Discussions about the cost of a three-bedroom semi were up 5 per cent on last
year, while smug anecdotes about how little couples paid for their own home a
few years back are up a massive 17 per cent.
'My family only paid a pound for this place
and now it's worth a hundred million.'
'Yes, but you are the
Queen, Ma'am.'
In fact it had all started to go wrong way
before that, right back when
Homo sapiens
started
to shelter in caves. The supply of caverns was limited and prices started to
rocket. Neanderthal estate agents would show prospective buyers around, trying
to talk up the cave's best points.
'What about heating;
what's that like?'
'I know it feels a little chilly at the
moment but that's because we're in the middle of an ice age. But it's not a
smoke-free zone or anything, so you'd be able to have a real fire just as soon
as man discovers it.'
'Great! And the current occupier will
definitely move out on completion, will he?'
'What, the sabre-toothed tiger? Um,
definitely, yup, no problem there; just tell him you're the new cave-owner and
he'll be only too happy to move on, I'm sure . . .'
Then primitive hunter-gatherers turned to
agriculture and built the first farmhouses, soon adding a couple of spare rooms
to let out for bed and breakfast. In those days you would work for a week or so
and then you'd have your house. Obviously we've come a long way since then,
except that now we have to work for twenty-five years before we own our homes
outright. The reason that so many first-time buyers are struggling to get into
the game of snakes and property ladders is not so much the price of property,
but the exorbitant profits made by the mortgage companies. Imagine if a
dodgy-looking bloke in a sheepskin coat with two hard men lurking behind him
knocked on your door and offered you a loan.
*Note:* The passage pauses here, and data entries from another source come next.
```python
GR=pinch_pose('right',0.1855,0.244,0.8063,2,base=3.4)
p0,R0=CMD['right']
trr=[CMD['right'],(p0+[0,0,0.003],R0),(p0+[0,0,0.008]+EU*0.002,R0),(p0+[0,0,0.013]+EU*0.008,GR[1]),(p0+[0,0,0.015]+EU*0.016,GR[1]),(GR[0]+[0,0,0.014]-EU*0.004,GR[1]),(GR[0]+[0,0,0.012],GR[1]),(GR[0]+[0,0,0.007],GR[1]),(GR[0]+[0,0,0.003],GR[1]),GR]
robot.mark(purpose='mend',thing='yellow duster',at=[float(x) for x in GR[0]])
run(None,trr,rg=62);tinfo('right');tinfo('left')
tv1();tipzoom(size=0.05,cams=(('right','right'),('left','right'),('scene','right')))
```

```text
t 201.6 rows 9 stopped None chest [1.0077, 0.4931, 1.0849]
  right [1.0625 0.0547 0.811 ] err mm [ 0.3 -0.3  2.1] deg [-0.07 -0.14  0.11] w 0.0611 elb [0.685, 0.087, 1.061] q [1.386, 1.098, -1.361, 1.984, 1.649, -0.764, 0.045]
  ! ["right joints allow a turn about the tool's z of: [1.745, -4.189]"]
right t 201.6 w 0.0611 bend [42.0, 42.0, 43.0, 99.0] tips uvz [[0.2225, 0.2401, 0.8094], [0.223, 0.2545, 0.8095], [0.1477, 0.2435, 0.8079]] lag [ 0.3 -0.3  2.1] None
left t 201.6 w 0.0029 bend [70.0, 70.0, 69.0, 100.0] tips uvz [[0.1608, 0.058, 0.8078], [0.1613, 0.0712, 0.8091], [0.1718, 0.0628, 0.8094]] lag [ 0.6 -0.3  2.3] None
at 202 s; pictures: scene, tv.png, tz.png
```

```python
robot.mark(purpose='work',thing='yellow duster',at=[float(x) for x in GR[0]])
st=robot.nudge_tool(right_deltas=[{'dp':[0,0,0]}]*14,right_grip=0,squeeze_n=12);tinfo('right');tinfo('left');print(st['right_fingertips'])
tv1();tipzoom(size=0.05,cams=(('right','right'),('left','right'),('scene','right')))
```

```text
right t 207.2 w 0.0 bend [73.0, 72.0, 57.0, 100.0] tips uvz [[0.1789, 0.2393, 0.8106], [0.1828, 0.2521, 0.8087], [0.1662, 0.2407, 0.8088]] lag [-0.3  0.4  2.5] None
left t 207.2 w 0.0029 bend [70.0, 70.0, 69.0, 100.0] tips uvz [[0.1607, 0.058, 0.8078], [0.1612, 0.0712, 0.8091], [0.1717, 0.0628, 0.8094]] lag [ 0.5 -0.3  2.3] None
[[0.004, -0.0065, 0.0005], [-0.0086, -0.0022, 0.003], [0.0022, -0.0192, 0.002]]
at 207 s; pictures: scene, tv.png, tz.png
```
'I'll lend you a hundred grand. You pay me
back one hundred and seventy grand. But don't forget to pay, because we'd hate
to see you lose your house, wouldn't we, boys?'
'Well, it's a big
profit, but I suppose you have to cover your expenses.'
'Ah yes, the survey fee, that's another five
hundred pounds you owe us.'
'Oh well, I suppose
you've got all your paperwork . . .' 'Good point, that's another grand for our
"arrangement fee".' 'Blimey, well, I suppose you have to think of the
risks . . .' 'Which is why you'll also be taking out my insurance policy - tell
him, Ron . . .'
You'd rightly think they were con men. But
those are exactly the sort of mortgage figures you'd be quoted by the banks and
building societies today. At least when Brazilian bandits drug you and steal
one of your kidneys they don't charge you for the operation.
The spiralling property market is a symptom
of the widening gap between rich and poor. With too many people earning more
than they can possibly spend, they are buying flats to let out or little
weekend cottages in Gloucestershire. Now when it's closing time on Friday night
in the pubs of Kensington, the landlord shouts, 'Come on, haven't you got
second homes to go to?' We have a property crisis because the rich are too
rich. But you can't blame them for wanting to get out of the inner cities at
the weekend. I mean, London can be so ghastly sometimes, what with all those
homeless people on the streets and everything . . .
In-flight entertainment
14
June 2002
It's
no wonder that ITV Digital couldn't get anyone to pay for their various
satellite channels. Not when you can watch live footage from US spy planes for
free. This week it was revealed that for the past six months it's been possible
to watch transmissions from American spy planes with an ordinary satellite
dish. What would normally require a secret video link was being broadcast
unencrypted across the world via a commercial TV satellite, with a live
connection to the internet just in case one or two terrorists had failed to
catch the current US troop movements on their telly.